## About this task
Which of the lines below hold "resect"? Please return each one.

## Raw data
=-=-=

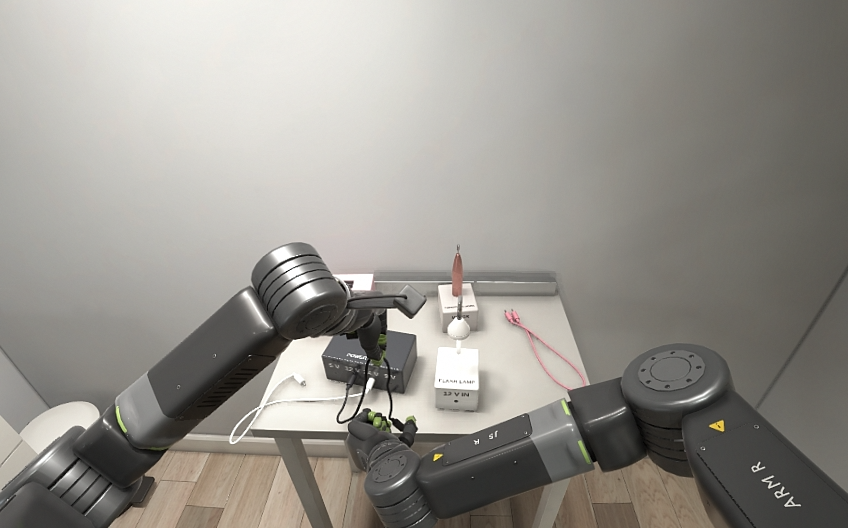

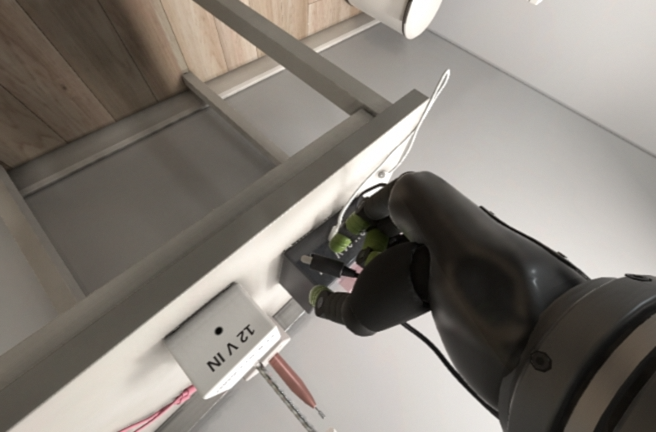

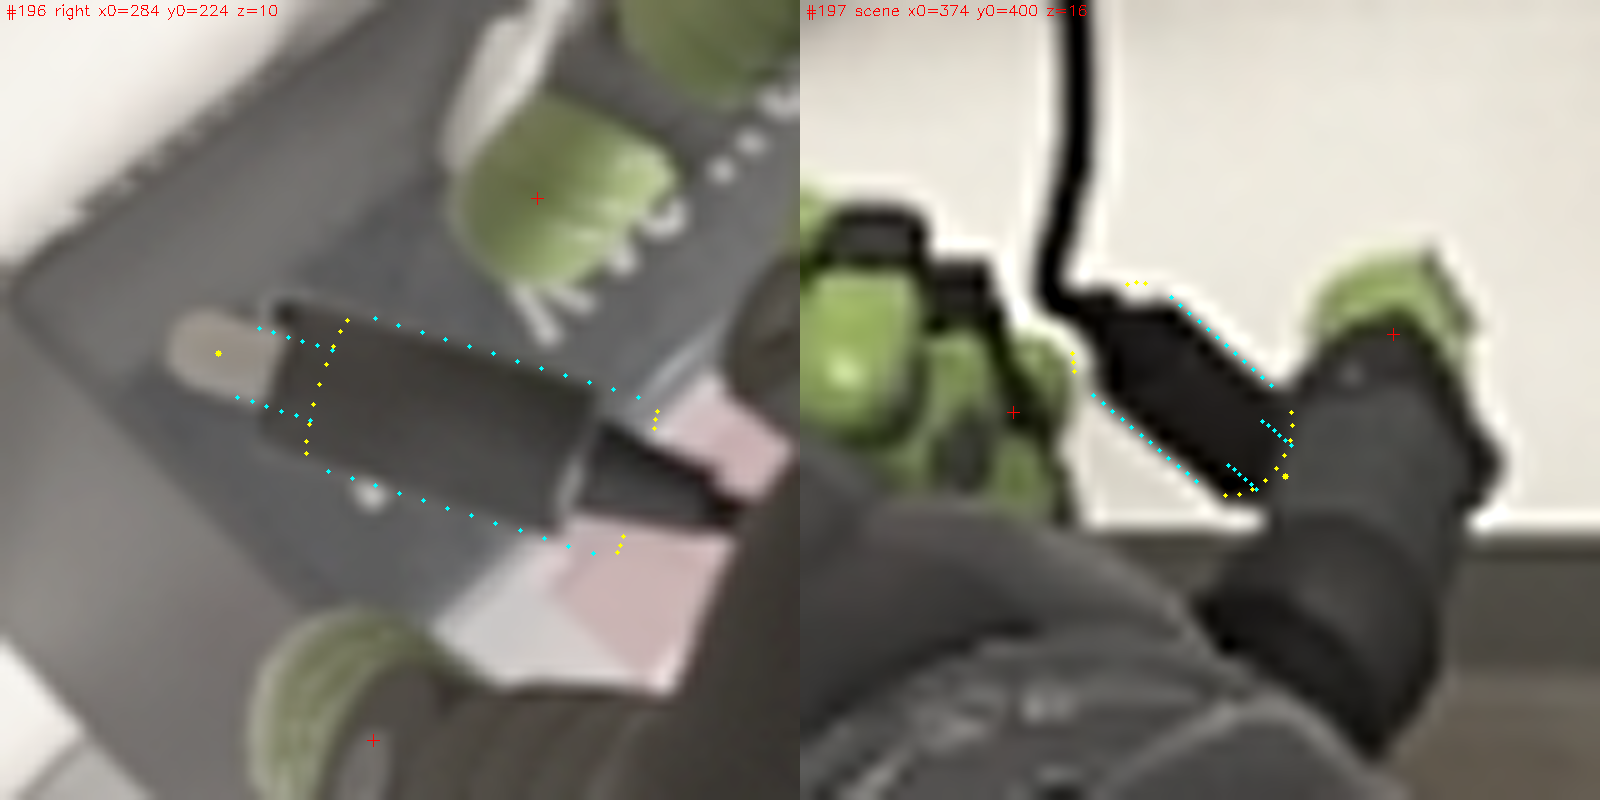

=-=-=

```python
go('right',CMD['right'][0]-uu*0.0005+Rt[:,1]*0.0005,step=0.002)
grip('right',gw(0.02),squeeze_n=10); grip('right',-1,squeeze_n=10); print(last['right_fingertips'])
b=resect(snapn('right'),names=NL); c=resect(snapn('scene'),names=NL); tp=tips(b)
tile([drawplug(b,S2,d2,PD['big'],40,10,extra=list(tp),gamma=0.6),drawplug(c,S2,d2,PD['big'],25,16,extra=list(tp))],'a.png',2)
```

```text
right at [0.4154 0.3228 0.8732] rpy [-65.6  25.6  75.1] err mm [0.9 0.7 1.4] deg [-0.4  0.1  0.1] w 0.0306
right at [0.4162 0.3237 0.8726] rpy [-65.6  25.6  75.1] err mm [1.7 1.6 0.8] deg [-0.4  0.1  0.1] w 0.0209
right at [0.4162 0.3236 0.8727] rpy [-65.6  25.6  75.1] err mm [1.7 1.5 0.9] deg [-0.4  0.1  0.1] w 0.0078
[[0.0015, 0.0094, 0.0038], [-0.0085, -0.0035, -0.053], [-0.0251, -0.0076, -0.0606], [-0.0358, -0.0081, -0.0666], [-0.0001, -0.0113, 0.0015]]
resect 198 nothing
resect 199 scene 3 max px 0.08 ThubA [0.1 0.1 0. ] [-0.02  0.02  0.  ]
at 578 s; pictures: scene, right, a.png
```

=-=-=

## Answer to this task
b=resect(snapn('right'),names=NL); c=resect(snapn('scene'),names=NL); tp=tips(b)
resect 198 nothing
resect 199 scene 3 max px 0.08 ThubA [0.1 0.1 0. ] [-0.02  0.02  0.  ]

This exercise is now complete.